December 2, 2019 By Lisa Rosenbloom

advent wreath lr

December 1, 2019, Charles Mayer

Listen again to these words from our epistle lesson:

“Besides this, you know what time it is, how it is now the moment for you to wake from sleep.  For salvation is nearer to us now than when we first became believers; the night is far gone, the day is near” (Romans 13:11-12a).

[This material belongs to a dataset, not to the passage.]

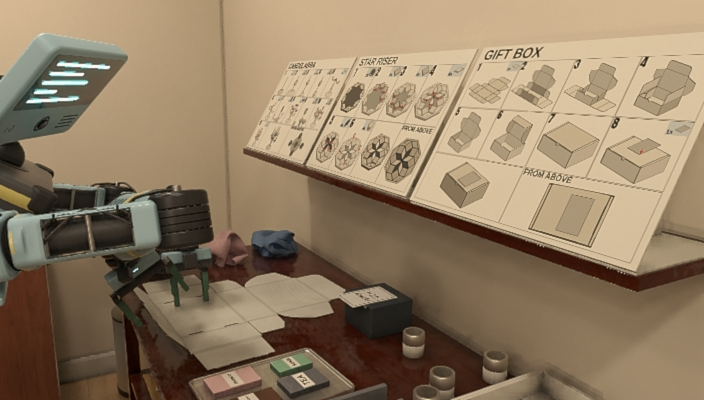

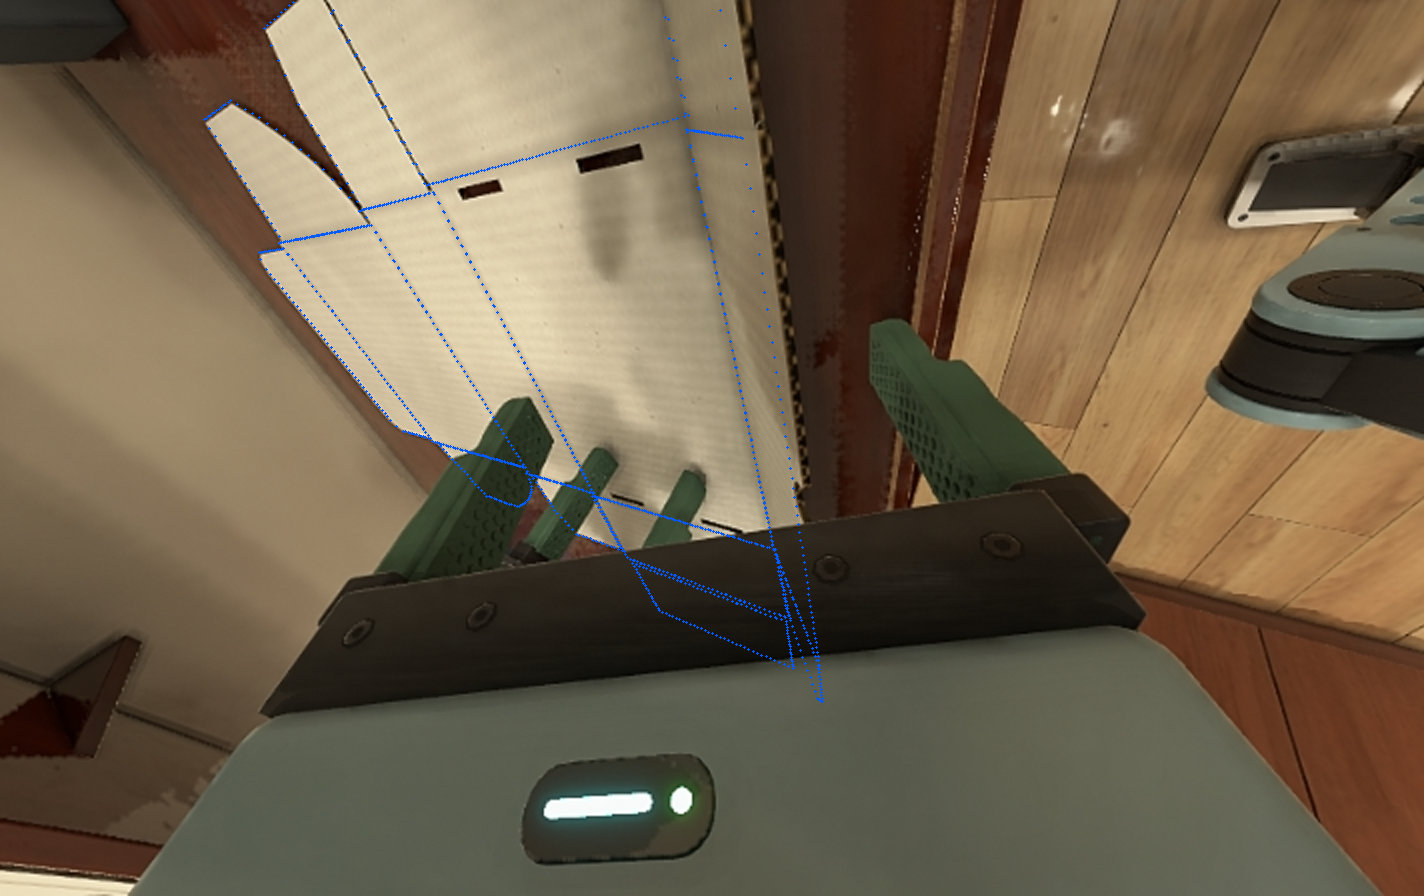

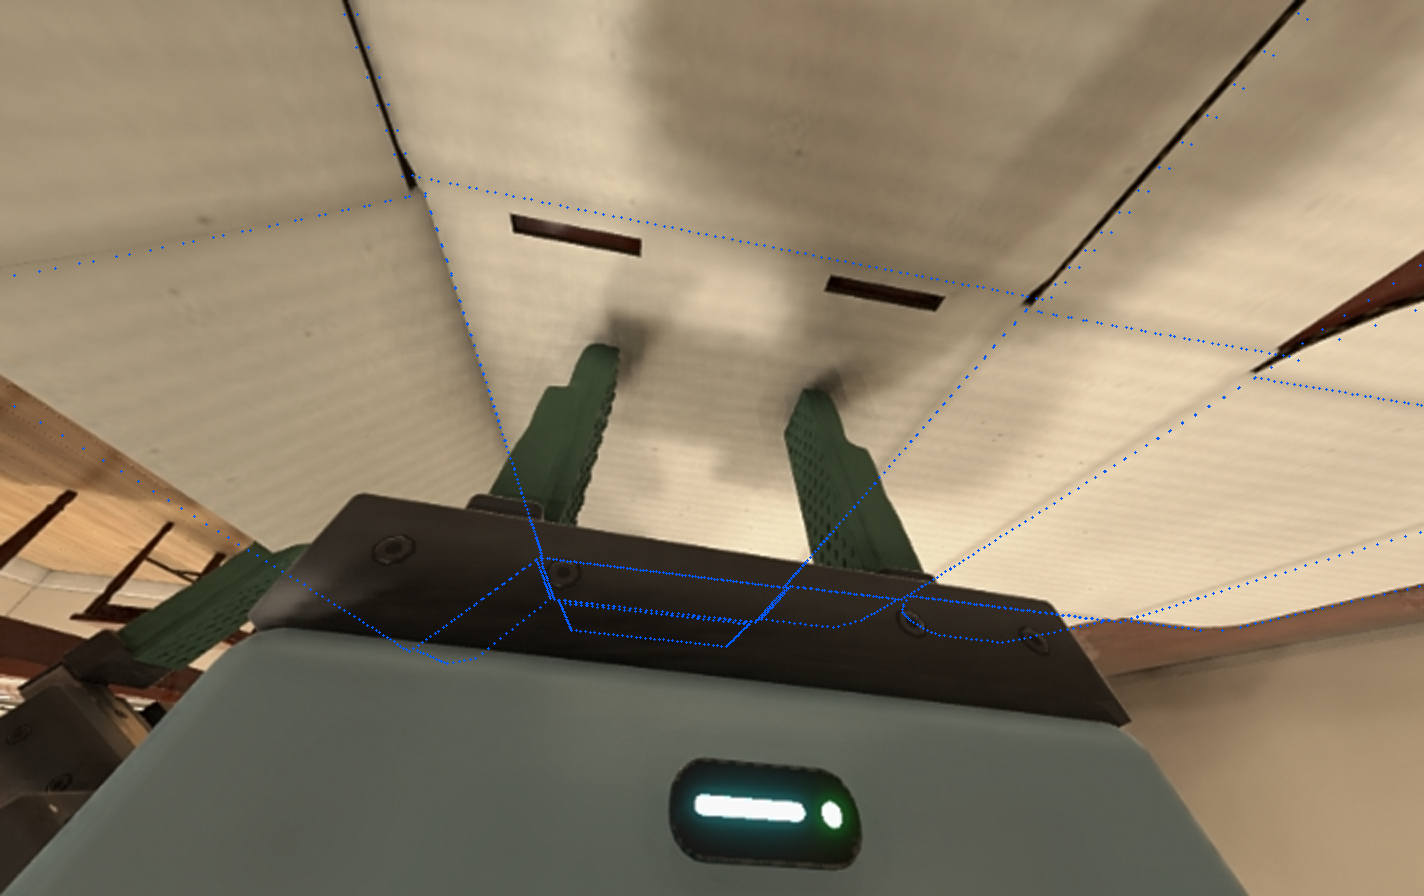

I’ve spoken before from this pulpit of the remarkable young Associate Pastor in my home church, who came to us at the age of 23 and inspired a total of six members of my high school youth group to attend seminary.  Pastor Stamper took us seriously, and had us reading Paul Tillich and Dietrich Bonhoffer and other 20th-Century theologians, and this in turn led us into other areas, like existential psychology.  Do you remember Rollo May? His book Love and Will was widely read by diverse audiences in the late sixties and early seventies, and its themes bridged psychology and theology in a way that excited us.  I probably first began thinking about somehow putting ordained ministry and the practice of psychology together on the strength of May’s book. 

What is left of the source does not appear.